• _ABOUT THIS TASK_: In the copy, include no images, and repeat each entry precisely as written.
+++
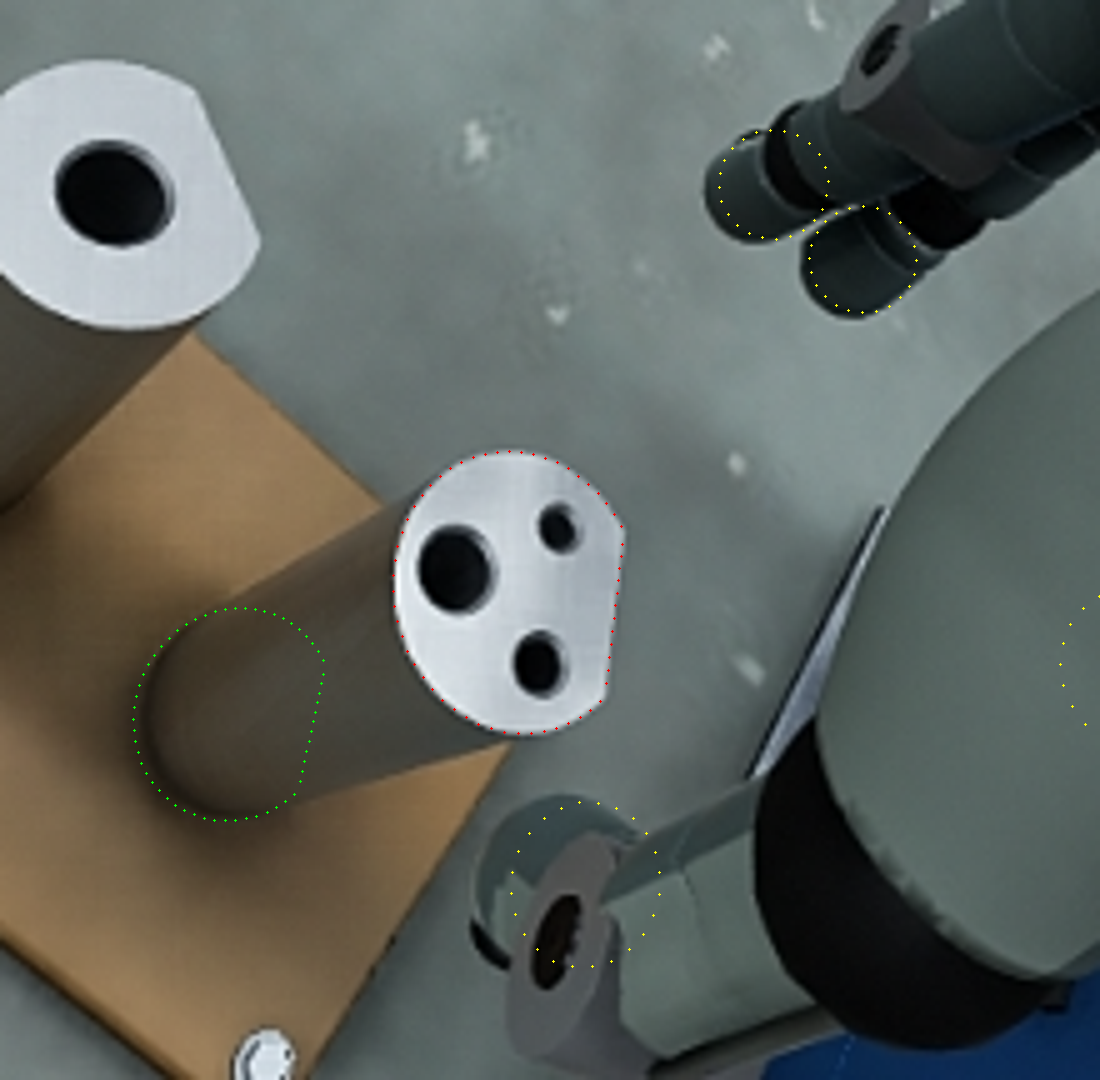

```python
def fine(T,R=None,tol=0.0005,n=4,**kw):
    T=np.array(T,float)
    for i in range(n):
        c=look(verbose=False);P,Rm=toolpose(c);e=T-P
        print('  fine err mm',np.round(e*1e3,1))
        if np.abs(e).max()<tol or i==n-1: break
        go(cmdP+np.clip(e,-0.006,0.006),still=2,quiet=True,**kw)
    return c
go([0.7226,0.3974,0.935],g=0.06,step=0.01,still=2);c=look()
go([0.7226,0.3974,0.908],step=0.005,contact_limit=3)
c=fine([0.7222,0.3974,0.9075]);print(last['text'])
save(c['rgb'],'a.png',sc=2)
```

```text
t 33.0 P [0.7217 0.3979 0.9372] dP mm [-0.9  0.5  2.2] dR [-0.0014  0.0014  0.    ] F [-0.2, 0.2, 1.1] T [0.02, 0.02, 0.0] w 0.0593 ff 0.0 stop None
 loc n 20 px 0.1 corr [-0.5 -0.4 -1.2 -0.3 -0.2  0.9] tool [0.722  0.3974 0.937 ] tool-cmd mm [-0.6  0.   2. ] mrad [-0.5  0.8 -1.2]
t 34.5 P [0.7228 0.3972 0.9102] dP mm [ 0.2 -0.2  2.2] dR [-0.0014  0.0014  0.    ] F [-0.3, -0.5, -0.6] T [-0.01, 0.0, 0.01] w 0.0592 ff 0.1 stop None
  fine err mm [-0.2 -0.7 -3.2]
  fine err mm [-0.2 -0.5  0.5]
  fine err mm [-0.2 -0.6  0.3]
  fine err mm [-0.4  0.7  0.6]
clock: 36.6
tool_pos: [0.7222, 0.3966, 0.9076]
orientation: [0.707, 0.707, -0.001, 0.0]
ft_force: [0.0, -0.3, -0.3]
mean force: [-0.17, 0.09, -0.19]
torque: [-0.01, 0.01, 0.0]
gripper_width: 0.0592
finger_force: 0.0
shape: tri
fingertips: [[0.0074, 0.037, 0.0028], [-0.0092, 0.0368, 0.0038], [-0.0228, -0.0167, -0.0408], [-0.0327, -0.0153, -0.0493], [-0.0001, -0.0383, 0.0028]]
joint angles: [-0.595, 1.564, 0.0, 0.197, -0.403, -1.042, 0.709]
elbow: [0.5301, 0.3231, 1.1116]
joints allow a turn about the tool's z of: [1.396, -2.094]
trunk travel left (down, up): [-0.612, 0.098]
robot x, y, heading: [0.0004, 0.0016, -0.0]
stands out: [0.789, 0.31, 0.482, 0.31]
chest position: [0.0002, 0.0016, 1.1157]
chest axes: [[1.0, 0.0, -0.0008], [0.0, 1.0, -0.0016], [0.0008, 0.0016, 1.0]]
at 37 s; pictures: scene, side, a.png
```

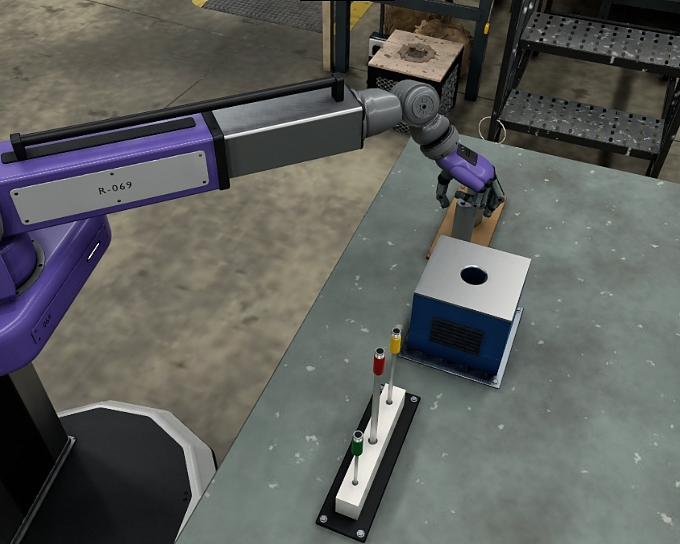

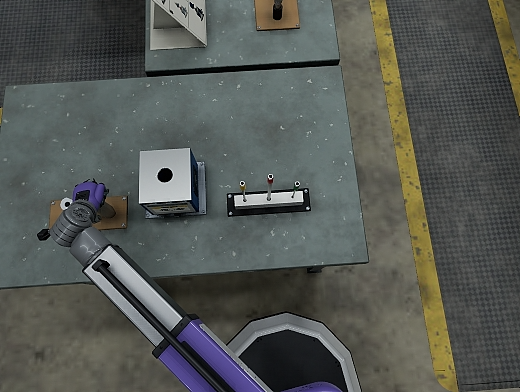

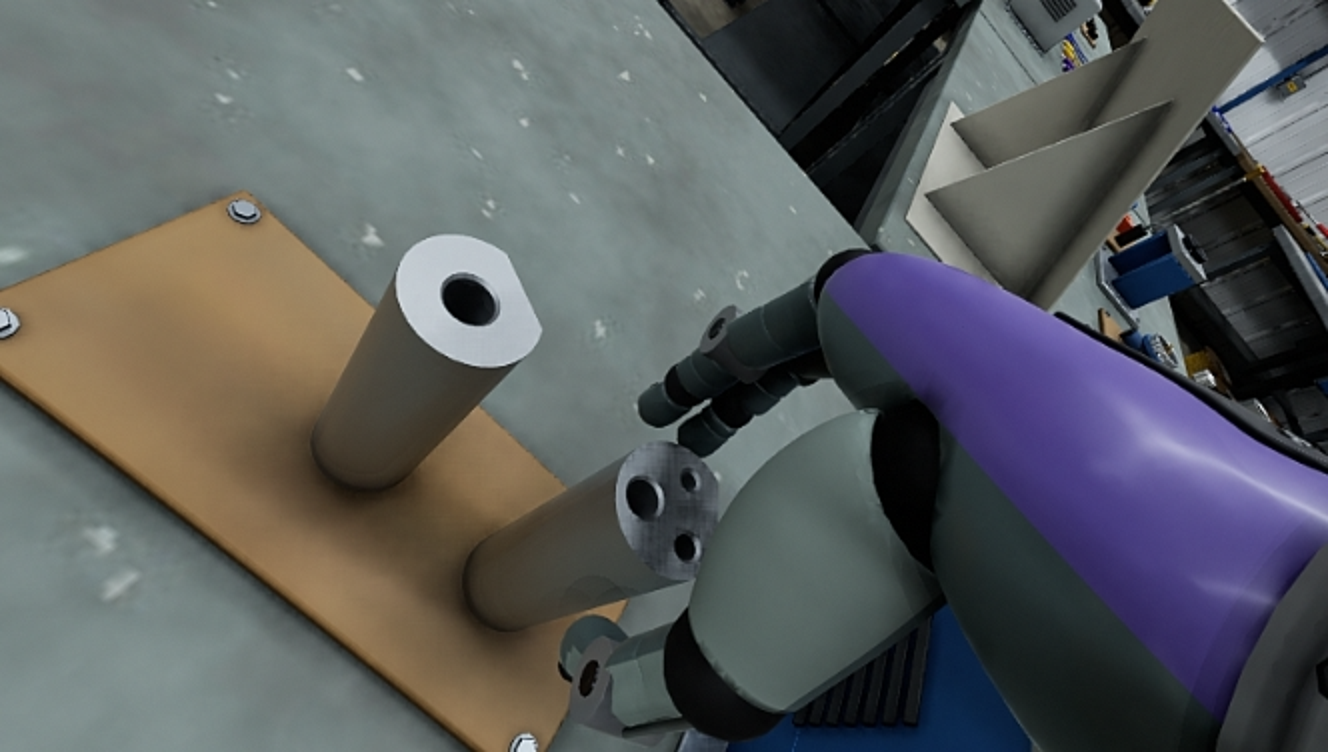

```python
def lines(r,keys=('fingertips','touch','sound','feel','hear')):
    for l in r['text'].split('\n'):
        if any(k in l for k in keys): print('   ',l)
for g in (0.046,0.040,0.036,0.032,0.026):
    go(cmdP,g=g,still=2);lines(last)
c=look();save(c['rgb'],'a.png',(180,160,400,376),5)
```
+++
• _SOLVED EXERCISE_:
```python
def fine(T,R=None,tol=0.0005,n=4,**kw):
    T=np.array(T,float)
    for i in range(n):
        c=look(verbose=False);P,Rm=toolpose(c);e=T-P
        print('  fine err mm',np.round(e*1e3,1))
        if np.abs(e).max()<tol or i==n-1: break
        go(cmdP+np.clip(e,-0.006,0.006),still=2,quiet=True,**kw)
    return c
go([0.7226,0.3974,0.935],g=0.06,step=0.01,still=2);c=look()
go([0.7226,0.3974,0.908],step=0.005,contact_limit=3)
c=fine([0.7222,0.3974,0.9075]);print(last['text'])
save(c['rgb'],'a.png',sc=2)
```

```text
t 33.0 P [0.7217 0.3979 0.9372] dP mm [-0.9  0.5  2.2] dR [-0.0014  0.0014  0.    ] F [-0.2, 0.2, 1.1] T [0.02, 0.02, 0.0] w 0.0593 ff 0.0 stop None
 loc n 20 px 0.1 corr [-0.5 -0.4 -1.2 -0.3 -0.2  0.9] tool [0.722  0.3974 0.937 ] tool-cmd mm [-0.6  0.   2. ] mrad [-0.5  0.8 -1.2]
t 34.5 P [0.7228 0.3972 0.9102] dP mm [ 0.2 -0.2  2.2] dR [-0.0014  0.0014  0.    ] F [-0.3, -0.5, -0.6] T [-0.01, 0.0, 0.01] w 0.0592 ff 0.1 stop None
  fine err mm [-0.2 -0.7 -3.2]
  fine err mm [-0.2 -0.5  0.5]
  fine err mm [-0.2 -0.6  0.3]
  fine err mm [-0.4  0.7  0.6]
clock: 36.6
tool_pos: [0.7222, 0.3966, 0.9076]
orientation: [0.707, 0.707, -0.001, 0.0]
ft_force: [0.0, -0.3, -0.3]
mean force: [-0.17, 0.09, -0.19]
torque: [-0.01, 0.01, 0.0]
gripper_width: 0.0592
finger_force: 0.0
shape: tri
fingertips: [[0.0074, 0.037, 0.0028], [-0.0092, 0.0368, 0.0038], [-0.0228, -0.0167, -0.0408], [-0.0327, -0.0153, -0.0493], [-0.0001, -0.0383, 0.0028]]
joint angles: [-0.595, 1.564, 0.0, 0.197, -0.403, -1.042, 0.709]
elbow: [0.5301, 0.3231, 1.1116]
joints allow a turn about the tool's z of: [1.396, -2.094]
trunk travel left (down, up): [-0.612, 0.098]
robot x, y, heading: [0.0004, 0.0016, -0.0]
stands out: [0.789, 0.31, 0.482, 0.31]
chest position: [0.0002, 0.0016, 1.1157]
chest axes: [[1.0, 0.0, -0.0008], [0.0, 1.0, -0.0016], [0.0008, 0.0016, 1.0]]
at 37 s; pictures: scene, side, a.png
```




```python
def lines(r,keys=('fingertips','touch','sound','feel','hear')):
    for l in r['text'].split('\n'):
        if any(k in l for k in keys): print('   ',l)
for g in (0.046,0.040,0.036,0.032,0.026):
    go(cmdP,g=g,still=2);lines(last)
c=look();save(c['rgb'],'a.png',(180,160,400,376),5)
```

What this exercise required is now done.